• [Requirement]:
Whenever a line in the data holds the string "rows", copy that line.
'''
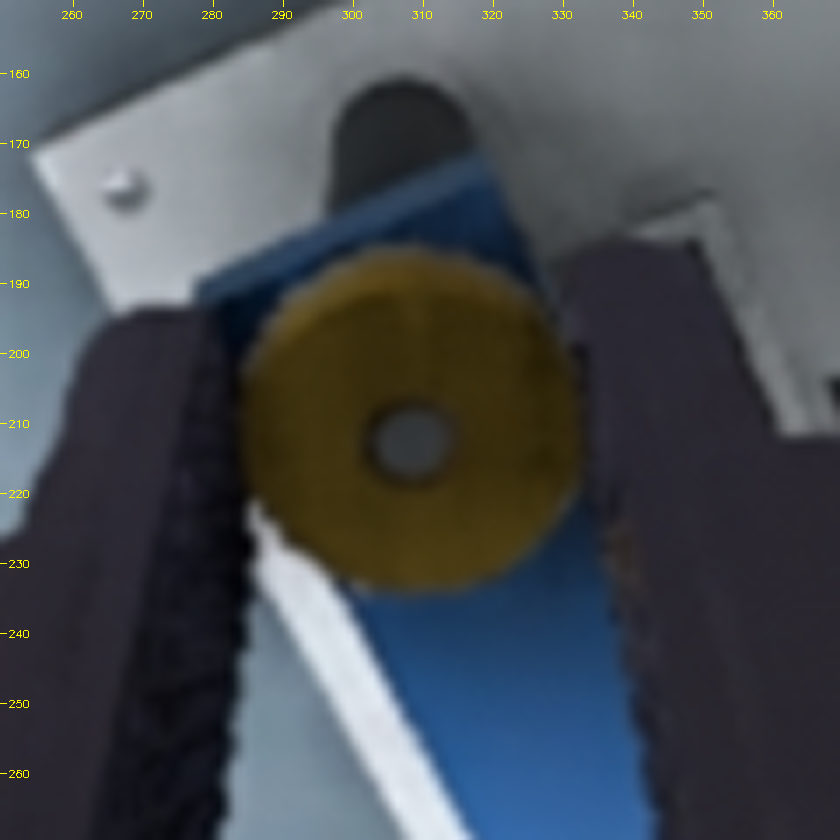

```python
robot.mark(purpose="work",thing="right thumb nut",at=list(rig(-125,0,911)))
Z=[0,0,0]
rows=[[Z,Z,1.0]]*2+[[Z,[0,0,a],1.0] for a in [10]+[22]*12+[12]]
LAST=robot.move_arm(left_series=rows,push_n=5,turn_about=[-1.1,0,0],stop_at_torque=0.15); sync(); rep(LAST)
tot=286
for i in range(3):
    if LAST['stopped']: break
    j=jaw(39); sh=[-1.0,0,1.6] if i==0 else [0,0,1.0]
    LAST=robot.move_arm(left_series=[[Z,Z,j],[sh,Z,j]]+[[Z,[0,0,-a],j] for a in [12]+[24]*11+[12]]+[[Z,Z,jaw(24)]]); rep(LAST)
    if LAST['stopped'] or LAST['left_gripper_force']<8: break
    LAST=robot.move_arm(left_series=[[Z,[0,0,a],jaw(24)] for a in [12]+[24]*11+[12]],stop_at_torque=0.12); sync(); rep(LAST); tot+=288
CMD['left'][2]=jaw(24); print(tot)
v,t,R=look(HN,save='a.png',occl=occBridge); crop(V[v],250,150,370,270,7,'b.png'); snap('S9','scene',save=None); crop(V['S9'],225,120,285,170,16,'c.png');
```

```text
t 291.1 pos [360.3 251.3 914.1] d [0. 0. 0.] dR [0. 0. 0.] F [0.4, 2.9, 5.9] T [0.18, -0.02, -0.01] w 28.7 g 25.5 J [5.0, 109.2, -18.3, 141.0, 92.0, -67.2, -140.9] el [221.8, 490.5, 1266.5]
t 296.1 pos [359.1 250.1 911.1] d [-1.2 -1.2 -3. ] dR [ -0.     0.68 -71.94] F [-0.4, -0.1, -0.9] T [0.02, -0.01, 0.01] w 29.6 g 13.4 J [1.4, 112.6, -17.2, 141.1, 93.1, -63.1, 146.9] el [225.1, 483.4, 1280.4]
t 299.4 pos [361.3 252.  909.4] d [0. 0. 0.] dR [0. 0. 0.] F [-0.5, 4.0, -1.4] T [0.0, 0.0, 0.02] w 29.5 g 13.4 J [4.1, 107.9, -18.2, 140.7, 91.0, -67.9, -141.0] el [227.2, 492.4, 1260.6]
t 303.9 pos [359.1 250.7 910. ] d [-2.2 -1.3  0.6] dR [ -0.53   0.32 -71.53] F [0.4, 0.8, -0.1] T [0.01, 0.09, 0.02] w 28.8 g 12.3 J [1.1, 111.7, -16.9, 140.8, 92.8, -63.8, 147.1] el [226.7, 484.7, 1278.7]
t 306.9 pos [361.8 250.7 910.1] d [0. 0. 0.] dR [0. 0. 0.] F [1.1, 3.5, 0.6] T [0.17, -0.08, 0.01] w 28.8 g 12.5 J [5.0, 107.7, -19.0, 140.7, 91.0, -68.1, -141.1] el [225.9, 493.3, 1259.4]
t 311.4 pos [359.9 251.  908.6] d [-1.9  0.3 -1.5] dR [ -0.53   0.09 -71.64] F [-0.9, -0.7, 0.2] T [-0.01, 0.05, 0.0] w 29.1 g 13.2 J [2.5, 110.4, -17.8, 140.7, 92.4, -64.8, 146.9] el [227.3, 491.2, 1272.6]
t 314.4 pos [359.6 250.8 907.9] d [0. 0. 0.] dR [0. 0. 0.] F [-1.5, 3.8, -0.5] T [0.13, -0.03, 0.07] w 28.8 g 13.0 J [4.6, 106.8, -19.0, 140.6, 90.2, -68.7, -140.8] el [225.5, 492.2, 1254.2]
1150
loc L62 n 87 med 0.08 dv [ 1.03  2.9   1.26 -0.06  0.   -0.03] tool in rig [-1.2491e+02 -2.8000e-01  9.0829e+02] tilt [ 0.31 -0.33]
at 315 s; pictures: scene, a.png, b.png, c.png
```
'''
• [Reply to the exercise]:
rows=[[Z,Z,1.0]]*2+[[Z,[0,0,a],1.0] for a in [10]+[22]*12+[12]]
LAST=robot.move_arm(left_series=rows,push_n=5,turn_about=[-1.1,0,0],stop_at_torque=0.15); sync(); rep(LAST)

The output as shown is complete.